Every AI coding agent has the same defect, and it has nothing to do with intelligence.

It forgets.

You spend 20 minutes explaining a constraint. The agent nails it. Next session, it violates that same constraint in the first 30 seconds. You thumbs-down, re-explain, move on. Two sessions later — same thing. There is no learning. There is no memory. There is just an expensive autocomplete that makes you repeat yourself.

I got tired of it, so I built a system that actually retains feedback across sessions. Along the way, I discovered that the hard part is not storing memories — it is deciding which ones to enforce.

The Problem Is Not What You Think

When I started, I assumed the fix was simple: write feedback to a file, load it next session, done. I tried several approaches:

Attempt 1: CLAUDE.md rules. I manually added "never do X" lines to my project instructions. This worked until the file hit 200 lines and the agent started ignoring half of it due to context window pressure. Rules conflicted with each other. No way to know which ones actually mattered.

Attempt 2: A simple feedback log. I captured every up/down signal to a JSONL file and injected recent entries into the system prompt. Better, but noisy. The agent would fixate on irrelevant old feedback while ignoring critical patterns. No prioritization, no decay.

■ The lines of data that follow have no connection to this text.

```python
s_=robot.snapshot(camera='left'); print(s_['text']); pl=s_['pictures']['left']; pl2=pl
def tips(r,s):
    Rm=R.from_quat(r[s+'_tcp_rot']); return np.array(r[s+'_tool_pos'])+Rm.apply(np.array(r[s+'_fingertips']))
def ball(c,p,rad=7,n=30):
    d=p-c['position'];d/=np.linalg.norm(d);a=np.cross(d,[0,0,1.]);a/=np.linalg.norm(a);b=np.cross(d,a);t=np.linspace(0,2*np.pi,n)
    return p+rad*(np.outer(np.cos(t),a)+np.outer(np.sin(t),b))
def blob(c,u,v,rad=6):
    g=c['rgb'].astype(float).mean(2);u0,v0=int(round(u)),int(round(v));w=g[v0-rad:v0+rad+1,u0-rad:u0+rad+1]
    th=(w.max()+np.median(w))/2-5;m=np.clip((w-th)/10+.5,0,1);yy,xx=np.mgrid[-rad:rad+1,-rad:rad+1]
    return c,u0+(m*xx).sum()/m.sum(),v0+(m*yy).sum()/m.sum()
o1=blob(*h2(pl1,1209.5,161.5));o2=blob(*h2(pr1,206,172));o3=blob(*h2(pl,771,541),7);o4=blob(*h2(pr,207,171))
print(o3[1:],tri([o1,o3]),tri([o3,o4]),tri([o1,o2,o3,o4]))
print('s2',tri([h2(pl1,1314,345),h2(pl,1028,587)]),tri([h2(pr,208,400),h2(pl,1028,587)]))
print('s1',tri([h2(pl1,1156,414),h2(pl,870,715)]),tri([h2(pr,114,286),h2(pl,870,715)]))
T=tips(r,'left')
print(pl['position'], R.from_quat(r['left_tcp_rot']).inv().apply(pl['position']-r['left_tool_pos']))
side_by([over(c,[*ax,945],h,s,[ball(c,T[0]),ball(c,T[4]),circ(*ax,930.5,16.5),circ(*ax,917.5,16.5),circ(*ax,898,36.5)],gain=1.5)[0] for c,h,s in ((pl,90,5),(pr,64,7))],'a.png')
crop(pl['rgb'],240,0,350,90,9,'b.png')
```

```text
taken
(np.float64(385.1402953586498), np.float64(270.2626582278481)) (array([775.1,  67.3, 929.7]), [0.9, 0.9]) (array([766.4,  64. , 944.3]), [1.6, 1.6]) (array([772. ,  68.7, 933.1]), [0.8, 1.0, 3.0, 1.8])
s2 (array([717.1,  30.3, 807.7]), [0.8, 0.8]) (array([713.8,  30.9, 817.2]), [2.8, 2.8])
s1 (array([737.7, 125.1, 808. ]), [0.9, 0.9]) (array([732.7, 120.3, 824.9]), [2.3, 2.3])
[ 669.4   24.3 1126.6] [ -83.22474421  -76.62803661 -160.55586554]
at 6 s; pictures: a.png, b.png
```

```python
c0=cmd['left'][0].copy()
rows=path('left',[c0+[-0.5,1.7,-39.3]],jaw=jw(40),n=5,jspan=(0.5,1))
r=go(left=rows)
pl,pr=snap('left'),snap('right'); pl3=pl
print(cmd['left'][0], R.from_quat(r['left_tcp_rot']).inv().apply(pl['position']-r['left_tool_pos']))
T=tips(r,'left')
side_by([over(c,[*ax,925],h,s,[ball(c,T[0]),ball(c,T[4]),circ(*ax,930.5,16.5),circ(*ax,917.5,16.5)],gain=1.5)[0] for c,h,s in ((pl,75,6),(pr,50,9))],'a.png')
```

Attempt 3: Vector search over feedback. I embedded all feedback entries and retrieved the most relevant ones per query. This helped with relevance but created a new problem: the agent would retrieve memories about a similar-sounding situation and apply the wrong lesson. Semantic similarity is not the same as causal relevance.

None of these worked reliably. The missing piece was not retrieval — it was behavior steering.

What Actually Worked: Prevention Gates

The breakthrough came when I stopped treating feedback as passive context and started treating it as active control flow.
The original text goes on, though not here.